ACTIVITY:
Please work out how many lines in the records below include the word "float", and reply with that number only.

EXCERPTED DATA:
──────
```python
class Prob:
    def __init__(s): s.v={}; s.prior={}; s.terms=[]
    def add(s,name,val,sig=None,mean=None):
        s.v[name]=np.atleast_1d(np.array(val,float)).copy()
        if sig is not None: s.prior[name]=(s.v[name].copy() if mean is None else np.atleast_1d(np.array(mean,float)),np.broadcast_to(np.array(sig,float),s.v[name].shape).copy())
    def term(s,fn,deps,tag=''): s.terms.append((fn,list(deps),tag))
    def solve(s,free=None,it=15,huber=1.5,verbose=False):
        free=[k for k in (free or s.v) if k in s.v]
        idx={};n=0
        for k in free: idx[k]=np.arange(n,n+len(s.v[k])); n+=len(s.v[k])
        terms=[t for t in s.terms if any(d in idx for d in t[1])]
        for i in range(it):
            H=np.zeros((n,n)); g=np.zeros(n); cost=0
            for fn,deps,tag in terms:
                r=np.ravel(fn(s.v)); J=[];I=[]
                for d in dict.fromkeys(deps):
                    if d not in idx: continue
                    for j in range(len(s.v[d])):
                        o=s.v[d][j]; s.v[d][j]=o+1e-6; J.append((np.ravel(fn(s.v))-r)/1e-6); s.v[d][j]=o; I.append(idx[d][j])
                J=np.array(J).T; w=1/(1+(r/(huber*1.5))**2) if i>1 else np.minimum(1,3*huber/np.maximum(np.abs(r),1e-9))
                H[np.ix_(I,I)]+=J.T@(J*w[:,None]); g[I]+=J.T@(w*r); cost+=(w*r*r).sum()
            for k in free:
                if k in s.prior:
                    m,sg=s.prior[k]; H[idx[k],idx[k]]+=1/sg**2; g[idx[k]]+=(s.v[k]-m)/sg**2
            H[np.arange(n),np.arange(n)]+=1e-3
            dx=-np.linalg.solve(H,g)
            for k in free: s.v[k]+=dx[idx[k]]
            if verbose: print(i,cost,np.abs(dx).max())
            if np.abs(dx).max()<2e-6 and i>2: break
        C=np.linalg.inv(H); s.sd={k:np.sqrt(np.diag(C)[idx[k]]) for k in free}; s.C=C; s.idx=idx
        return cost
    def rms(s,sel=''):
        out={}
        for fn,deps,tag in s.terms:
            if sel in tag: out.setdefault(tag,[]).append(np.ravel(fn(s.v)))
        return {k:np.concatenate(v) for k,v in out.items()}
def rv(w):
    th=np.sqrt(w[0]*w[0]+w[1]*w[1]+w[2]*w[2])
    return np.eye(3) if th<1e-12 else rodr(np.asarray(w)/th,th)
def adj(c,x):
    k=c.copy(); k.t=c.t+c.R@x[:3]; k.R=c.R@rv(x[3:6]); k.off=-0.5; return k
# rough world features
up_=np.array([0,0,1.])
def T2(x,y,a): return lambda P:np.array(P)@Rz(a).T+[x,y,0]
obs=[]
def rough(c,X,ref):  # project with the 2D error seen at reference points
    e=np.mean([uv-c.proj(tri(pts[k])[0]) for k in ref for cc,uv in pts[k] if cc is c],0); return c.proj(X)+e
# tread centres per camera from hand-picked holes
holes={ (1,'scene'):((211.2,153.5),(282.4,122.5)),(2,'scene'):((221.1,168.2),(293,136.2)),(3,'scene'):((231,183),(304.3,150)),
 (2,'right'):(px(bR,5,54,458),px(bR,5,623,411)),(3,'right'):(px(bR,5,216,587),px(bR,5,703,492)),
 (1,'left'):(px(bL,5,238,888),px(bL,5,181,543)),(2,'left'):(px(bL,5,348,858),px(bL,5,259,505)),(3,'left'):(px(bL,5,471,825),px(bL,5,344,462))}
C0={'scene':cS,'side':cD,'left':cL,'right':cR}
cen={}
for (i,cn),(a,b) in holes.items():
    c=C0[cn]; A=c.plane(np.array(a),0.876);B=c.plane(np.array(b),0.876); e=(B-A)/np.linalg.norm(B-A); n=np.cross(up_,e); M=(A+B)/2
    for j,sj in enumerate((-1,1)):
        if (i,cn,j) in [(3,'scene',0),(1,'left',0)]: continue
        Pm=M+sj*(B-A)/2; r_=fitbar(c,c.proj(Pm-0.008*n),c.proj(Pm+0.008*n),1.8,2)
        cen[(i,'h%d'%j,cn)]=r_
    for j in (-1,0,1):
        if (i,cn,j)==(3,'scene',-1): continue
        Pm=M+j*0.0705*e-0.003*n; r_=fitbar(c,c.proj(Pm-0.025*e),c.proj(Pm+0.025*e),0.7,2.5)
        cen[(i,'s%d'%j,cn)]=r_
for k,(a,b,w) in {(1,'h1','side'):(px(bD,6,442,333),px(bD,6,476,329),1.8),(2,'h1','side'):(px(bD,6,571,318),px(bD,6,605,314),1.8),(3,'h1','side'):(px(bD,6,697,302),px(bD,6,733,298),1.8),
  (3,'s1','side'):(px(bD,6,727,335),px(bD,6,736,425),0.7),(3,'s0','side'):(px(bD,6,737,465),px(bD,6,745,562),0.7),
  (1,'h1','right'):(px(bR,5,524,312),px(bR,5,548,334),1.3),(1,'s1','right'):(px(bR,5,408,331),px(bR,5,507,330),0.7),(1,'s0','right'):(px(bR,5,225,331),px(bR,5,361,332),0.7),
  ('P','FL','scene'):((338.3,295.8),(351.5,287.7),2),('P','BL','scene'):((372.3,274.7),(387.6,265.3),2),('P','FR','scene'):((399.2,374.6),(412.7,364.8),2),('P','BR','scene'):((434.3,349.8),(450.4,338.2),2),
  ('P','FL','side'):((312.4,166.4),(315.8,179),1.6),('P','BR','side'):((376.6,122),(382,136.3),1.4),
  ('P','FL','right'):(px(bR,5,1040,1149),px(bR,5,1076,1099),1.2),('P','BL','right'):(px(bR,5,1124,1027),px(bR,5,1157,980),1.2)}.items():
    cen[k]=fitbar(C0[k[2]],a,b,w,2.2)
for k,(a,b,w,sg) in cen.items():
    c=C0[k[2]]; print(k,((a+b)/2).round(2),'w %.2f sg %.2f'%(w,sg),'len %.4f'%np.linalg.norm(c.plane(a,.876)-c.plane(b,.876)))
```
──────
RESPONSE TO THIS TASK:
2